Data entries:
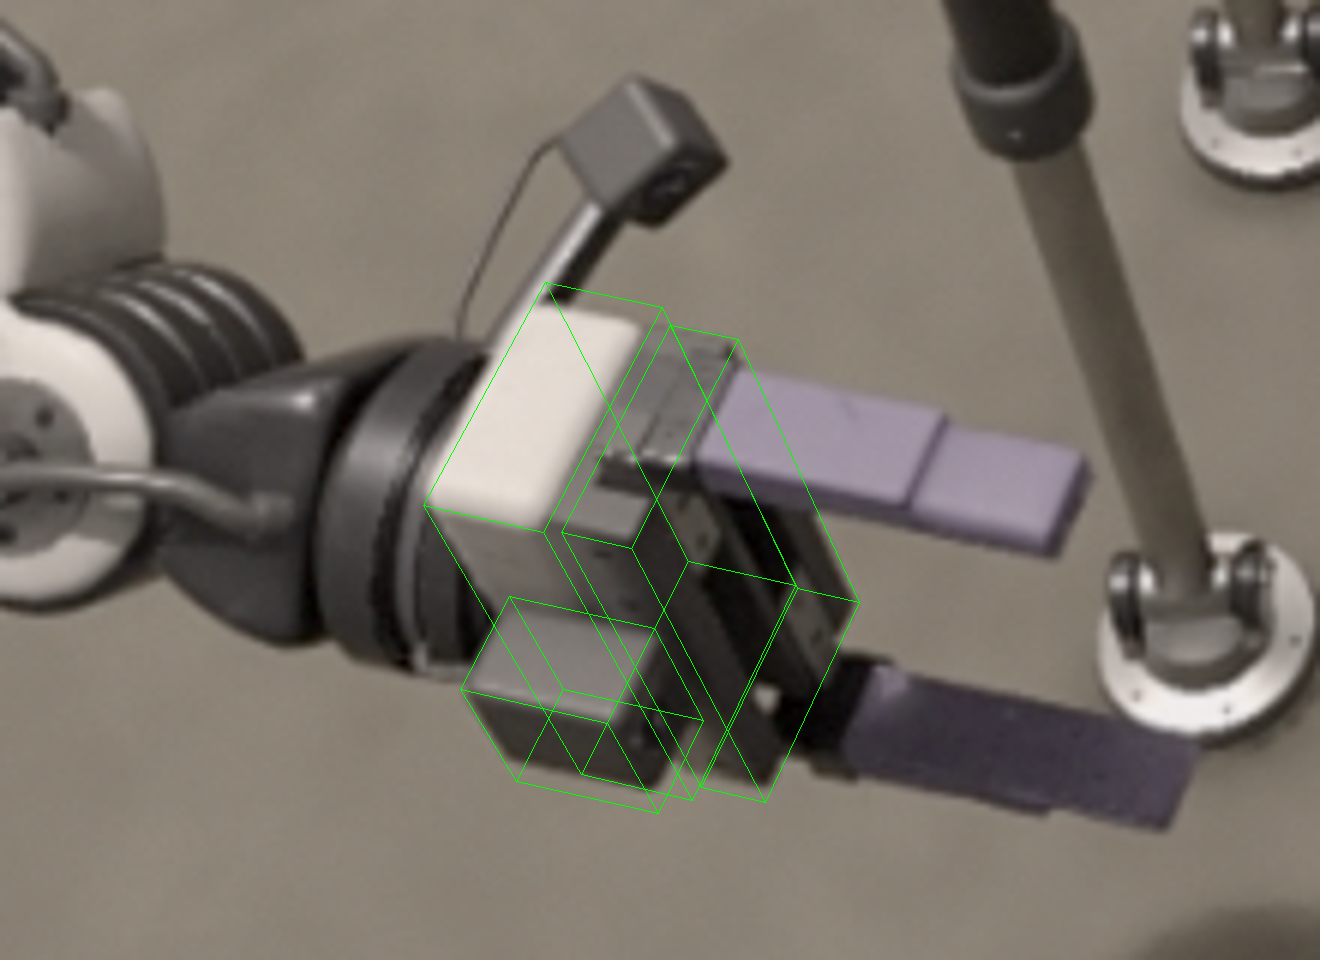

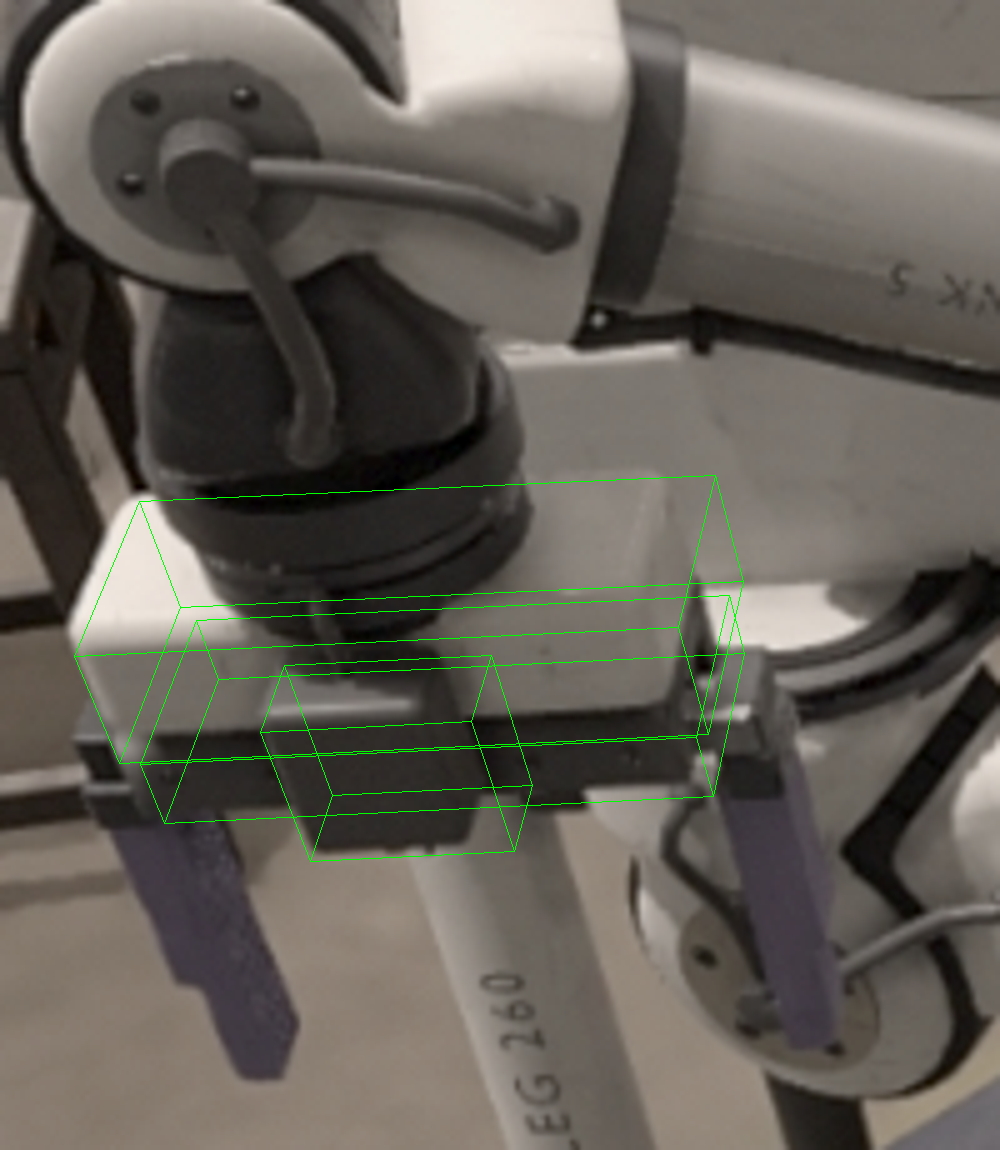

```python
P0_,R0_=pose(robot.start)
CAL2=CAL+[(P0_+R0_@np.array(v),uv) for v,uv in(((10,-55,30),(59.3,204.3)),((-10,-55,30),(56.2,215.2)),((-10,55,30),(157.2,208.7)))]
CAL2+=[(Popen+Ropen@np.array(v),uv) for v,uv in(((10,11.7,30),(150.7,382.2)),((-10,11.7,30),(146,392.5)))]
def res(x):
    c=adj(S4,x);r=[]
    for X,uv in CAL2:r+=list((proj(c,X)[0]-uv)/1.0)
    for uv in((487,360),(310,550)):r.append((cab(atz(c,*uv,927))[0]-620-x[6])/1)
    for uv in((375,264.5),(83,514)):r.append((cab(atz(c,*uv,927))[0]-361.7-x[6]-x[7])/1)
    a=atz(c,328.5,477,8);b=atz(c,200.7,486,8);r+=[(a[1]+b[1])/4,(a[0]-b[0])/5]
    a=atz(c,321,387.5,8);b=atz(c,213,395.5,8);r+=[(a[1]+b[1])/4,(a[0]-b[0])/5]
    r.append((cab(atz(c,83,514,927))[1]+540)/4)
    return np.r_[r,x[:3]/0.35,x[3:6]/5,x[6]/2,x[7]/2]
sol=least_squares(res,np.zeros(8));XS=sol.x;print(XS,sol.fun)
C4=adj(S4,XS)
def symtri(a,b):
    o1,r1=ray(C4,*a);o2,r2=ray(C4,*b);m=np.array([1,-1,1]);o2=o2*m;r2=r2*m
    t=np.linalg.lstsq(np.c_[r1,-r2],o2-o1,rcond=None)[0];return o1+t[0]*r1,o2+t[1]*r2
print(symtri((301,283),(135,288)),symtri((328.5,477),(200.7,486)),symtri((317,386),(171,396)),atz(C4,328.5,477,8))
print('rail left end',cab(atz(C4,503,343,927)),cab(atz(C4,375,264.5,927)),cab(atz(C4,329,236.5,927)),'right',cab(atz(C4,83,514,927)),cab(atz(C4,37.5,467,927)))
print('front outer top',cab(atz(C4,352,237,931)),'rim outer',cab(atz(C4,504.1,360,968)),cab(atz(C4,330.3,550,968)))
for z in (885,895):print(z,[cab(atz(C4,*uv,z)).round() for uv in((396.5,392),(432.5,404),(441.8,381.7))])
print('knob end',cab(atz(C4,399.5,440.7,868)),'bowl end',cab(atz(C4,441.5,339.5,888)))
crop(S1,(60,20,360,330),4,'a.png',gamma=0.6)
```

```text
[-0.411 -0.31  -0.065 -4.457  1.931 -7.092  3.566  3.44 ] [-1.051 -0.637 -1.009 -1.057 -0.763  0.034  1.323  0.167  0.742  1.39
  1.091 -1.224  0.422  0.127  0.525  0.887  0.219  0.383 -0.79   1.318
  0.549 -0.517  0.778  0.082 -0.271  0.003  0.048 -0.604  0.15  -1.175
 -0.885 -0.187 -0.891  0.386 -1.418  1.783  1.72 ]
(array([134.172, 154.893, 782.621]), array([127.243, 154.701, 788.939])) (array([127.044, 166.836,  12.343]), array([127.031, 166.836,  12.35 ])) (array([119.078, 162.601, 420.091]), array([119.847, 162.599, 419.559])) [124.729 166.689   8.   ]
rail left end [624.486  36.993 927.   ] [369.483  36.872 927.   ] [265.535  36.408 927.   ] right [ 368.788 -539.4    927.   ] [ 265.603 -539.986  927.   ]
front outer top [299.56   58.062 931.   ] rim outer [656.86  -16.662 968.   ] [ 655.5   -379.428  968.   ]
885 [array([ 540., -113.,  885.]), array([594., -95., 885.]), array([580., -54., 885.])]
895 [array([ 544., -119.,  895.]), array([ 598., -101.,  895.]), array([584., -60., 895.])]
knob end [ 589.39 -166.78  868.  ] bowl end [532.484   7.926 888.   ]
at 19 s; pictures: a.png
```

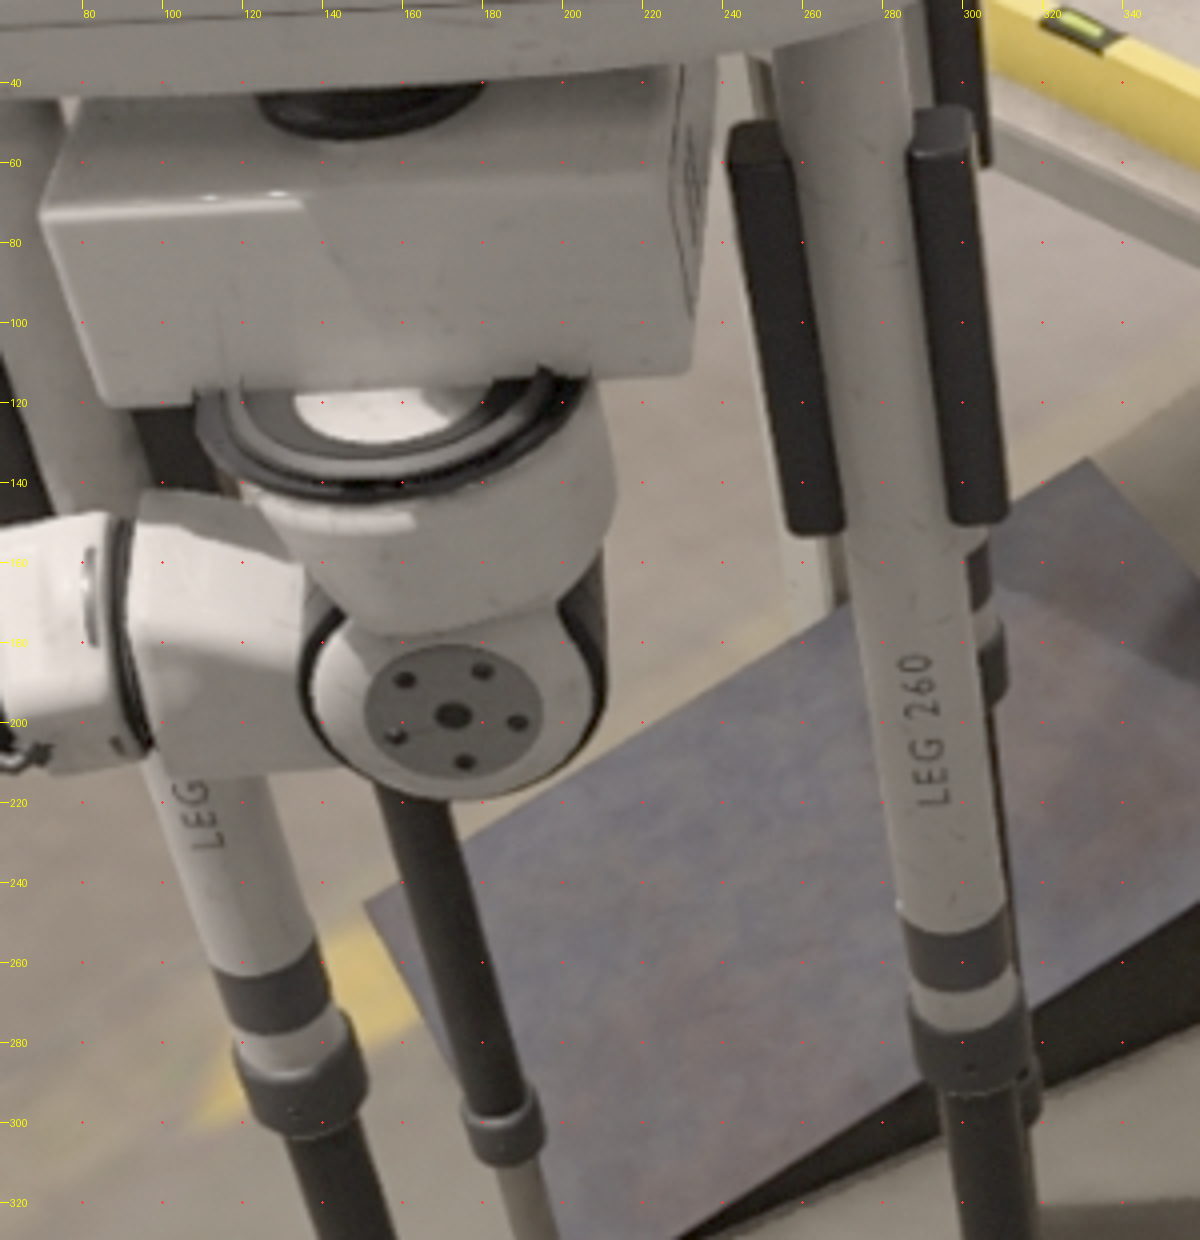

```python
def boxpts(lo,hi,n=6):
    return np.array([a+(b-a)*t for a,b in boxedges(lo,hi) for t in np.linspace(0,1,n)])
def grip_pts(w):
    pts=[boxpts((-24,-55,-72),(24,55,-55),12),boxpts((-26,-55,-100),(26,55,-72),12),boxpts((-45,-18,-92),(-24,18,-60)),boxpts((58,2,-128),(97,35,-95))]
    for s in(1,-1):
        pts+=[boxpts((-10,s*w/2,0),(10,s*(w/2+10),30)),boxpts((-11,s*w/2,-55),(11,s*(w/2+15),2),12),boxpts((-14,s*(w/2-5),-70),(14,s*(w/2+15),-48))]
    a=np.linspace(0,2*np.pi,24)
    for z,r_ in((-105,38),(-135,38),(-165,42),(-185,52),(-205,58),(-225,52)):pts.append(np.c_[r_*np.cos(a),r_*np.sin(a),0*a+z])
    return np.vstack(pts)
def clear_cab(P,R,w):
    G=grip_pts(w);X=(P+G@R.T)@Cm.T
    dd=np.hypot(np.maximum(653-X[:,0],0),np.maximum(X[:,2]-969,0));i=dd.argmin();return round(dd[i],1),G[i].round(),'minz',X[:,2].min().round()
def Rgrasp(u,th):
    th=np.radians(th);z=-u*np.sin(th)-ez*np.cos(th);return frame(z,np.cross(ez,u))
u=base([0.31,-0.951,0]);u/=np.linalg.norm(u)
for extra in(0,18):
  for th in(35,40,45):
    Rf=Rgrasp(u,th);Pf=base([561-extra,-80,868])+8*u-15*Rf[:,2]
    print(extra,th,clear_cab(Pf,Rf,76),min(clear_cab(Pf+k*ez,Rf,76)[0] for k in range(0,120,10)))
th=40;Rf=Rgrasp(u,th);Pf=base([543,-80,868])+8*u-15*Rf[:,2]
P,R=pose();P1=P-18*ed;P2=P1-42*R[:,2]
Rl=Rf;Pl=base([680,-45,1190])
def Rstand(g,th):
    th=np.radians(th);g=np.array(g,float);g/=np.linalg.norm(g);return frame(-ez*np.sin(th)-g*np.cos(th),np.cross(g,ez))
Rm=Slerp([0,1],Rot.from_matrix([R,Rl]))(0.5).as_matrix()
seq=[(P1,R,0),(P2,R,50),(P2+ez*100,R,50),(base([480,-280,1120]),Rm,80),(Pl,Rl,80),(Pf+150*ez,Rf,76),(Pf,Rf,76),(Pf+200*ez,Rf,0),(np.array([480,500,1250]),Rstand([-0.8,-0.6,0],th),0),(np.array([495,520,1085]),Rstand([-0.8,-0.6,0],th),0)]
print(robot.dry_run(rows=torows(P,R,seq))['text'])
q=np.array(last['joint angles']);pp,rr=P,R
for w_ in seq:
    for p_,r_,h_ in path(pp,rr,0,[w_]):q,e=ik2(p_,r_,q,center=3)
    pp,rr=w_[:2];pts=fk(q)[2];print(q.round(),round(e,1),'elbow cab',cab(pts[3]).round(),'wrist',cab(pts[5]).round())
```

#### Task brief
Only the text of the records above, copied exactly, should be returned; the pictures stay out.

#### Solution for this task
```python
P0_,R0_=pose(robot.start)
CAL2=CAL+[(P0_+R0_@np.array(v),uv) for v,uv in(((10,-55,30),(59.3,204.3)),((-10,-55,30),(56.2,215.2)),((-10,55,30),(157.2,208.7)))]
CAL2+=[(Popen+Ropen@np.array(v),uv) for v,uv in(((10,11.7,30),(150.7,382.2)),((-10,11.7,30),(146,392.5)))]
def res(x):
    c=adj(S4,x);r=[]
    for X,uv in CAL2:r+=list((proj(c,X)[0]-uv)/1.0)
    for uv in((487,360),(310,550)):r.append((cab(atz(c,*uv,927))[0]-620-x[6])/1)
    for uv in((375,264.5),(83,514)):r.append((cab(atz(c,*uv,927))[0]-361.7-x[6]-x[7])/1)
    a=atz(c,328.5,477,8);b=atz(c,200.7,486,8);r+=[(a[1]+b[1])/4,(a[0]-b[0])/5]
    a=atz(c,321,387.5,8);b=atz(c,213,395.5,8);r+=[(a[1]+b[1])/4,(a[0]-b[0])/5]
    r.append((cab(atz(c,83,514,927))[1]+540)/4)
    return np.r_[r,x[:3]/0.35,x[3:6]/5,x[6]/2,x[7]/2]
sol=least_squares(res,np.zeros(8));XS=sol.x;print(XS,sol.fun)
C4=adj(S4,XS)
def symtri(a,b):
    o1,r1=ray(C4,*a);o2,r2=ray(C4,*b);m=np.array([1,-1,1]);o2=o2*m;r2=r2*m
    t=np.linalg.lstsq(np.c_[r1,-r2],o2-o1,rcond=None)[0];return o1+t[0]*r1,o2+t[1]*r2
print(symtri((301,283),(135,288)),symtri((328.5,477),(200.7,486)),symtri((317,386),(171,396)),atz(C4,328.5,477,8))
print('rail left end',cab(atz(C4,503,343,927)),cab(atz(C4,375,264.5,927)),cab(atz(C4,329,236.5,927)),'right',cab(atz(C4,83,514,927)),cab(atz(C4,37.5,467,927)))
print('front outer top',cab(atz(C4,352,237,931)),'rim outer',cab(atz(C4,504.1,360,968)),cab(atz(C4,330.3,550,968)))
for z in (885,895):print(z,[cab(atz(C4,*uv,z)).round() for uv in((396.5,392),(432.5,404),(441.8,381.7))])
print('knob end',cab(atz(C4,399.5,440.7,868)),'bowl end',cab(atz(C4,441.5,339.5,888)))
crop(S1,(60,20,360,330),4,'a.png',gamma=0.6)
```

```text
[-0.411 -0.31  -0.065 -4.457  1.931 -7.092  3.566  3.44 ] [-1.051 -0.637 -1.009 -1.057 -0.763  0.034  1.323  0.167  0.742  1.39
  1.091 -1.224  0.422  0.127  0.525  0.887  0.219  0.383 -0.79   1.318
  0.549 -0.517  0.778  0.082 -0.271  0.003  0.048 -0.604  0.15  -1.175
 -0.885 -0.187 -0.891  0.386 -1.418  1.783  1.72 ]
(array([134.172, 154.893, 782.621]), array([127.243, 154.701, 788.939])) (array([127.044, 166.836,  12.343]), array([127.031, 166.836,  12.35 ])) (array([119.078, 162.601, 420.091]), array([119.847, 162.599, 419.559])) [124.729 166.689   8.   ]
rail left end [624.486  36.993 927.   ] [369.483  36.872 927.   ] [265.535  36.408 927.   ] right [ 368.788 -539.4    927.   ] [ 265.603 -539.986  927.   ]
front outer top [299.56   58.062 931.   ] rim outer [656.86  -16.662 968.   ] [ 655.5   -379.428  968.   ]
885 [array([ 540., -113.,  885.]), array([594., -95., 885.]), array([580., -54., 885.])]
895 [array([ 544., -119.,  895.]), array([ 598., -101.,  895.]), array([584., -60., 895.])]
knob end [ 589.39 -166.78  868.  ] bowl end [532.484   7.926 888.   ]
at 19 s; pictures: a.png
```


```python
def boxpts(lo,hi,n=6):
    return np.array([a+(b-a)*t for a,b in boxedges(lo,hi) for t in np.linspace(0,1,n)])
def grip_pts(w):
    pts=[boxpts((-24,-55,-72),(24,55,-55),12),boxpts((-26,-55,-100),(26,55,-72),12),boxpts((-45,-18,-92),(-24,18,-60)),boxpts((58,2,-128),(97,35,-95))]
    for s in(1,-1):
        pts+=[boxpts((-10,s*w/2,0),(10,s*(w/2+10),30)),boxpts((-11,s*w/2,-55),(11,s*(w/2+15),2),12),boxpts((-14,s*(w/2-5),-70),(14,s*(w/2+15),-48))]
    a=np.linspace(0,2*np.pi,24)
    for z,r_ in((-105,38),(-135,38),(-165,42),(-185,52),(-205,58),(-225,52)):pts.append(np.c_[r_*np.cos(a),r_*np.sin(a),0*a+z])
    return np.vstack(pts)
def clear_cab(P,R,w):
    G=grip_pts(w);X=(P+G@R.T)@Cm.T
    dd=np.hypot(np.maximum(653-X[:,0],0),np.maximum(X[:,2]-969,0));i=dd.argmin();return round(dd[i],1),G[i].round(),'minz',X[:,2].min().round()
def Rgrasp(u,th):
    th=np.radians(th);z=-u*np.sin(th)-ez*np.cos(th);return frame(z,np.cross(ez,u))
u=base([0.31,-0.951,0]);u/=np.linalg.norm(u)
for extra in(0,18):
  for th in(35,40,45):
    Rf=Rgrasp(u,th);Pf=base([561-extra,-80,868])+8*u-15*Rf[:,2]
    print(extra,th,clear_cab(Pf,Rf,76),min(clear_cab(Pf+k*ez,Rf,76)[0] for k in range(0,120,10)))
th=40;Rf=Rgrasp(u,th);Pf=base([543,-80,868])+8*u-15*Rf[:,2]
P,R=pose();P1=P-18*ed;P2=P1-42*R[:,2]
Rl=Rf;Pl=base([680,-45,1190])
def Rstand(g,th):
    th=np.radians(th);g=np.array(g,float);g/=np.linalg.norm(g);return frame(-ez*np.sin(th)-g*np.cos(th),np.cross(g,ez))
Rm=Slerp([0,1],Rot.from_matrix([R,Rl]))(0.5).as_matrix()
seq=[(P1,R,0),(P2,R,50),(P2+ez*100,R,50),(base([480,-280,1120]),Rm,80),(Pl,Rl,80),(Pf+150*ez,Rf,76),(Pf,Rf,76),(Pf+200*ez,Rf,0),(np.array([480,500,1250]),Rstand([-0.8,-0.6,0],th),0),(np.array([495,520,1085]),Rstand([-0.8,-0.6,0],th),0)]
print(robot.dry_run(rows=torows(P,R,seq))['text'])
q=np.array(last['joint angles']);pp,rr=P,R
for w_ in seq:
    for p_,r_,h_ in path(pp,rr,0,[w_]):q,e=ik2(p_,r_,q,center=3)
    pp,rr=w_[:2];pts=fk(q)[2];print(q.round(),round(e,1),'elbow cab',cab(pts[3]).round(),'wrist',cab(pts[5]).round())
```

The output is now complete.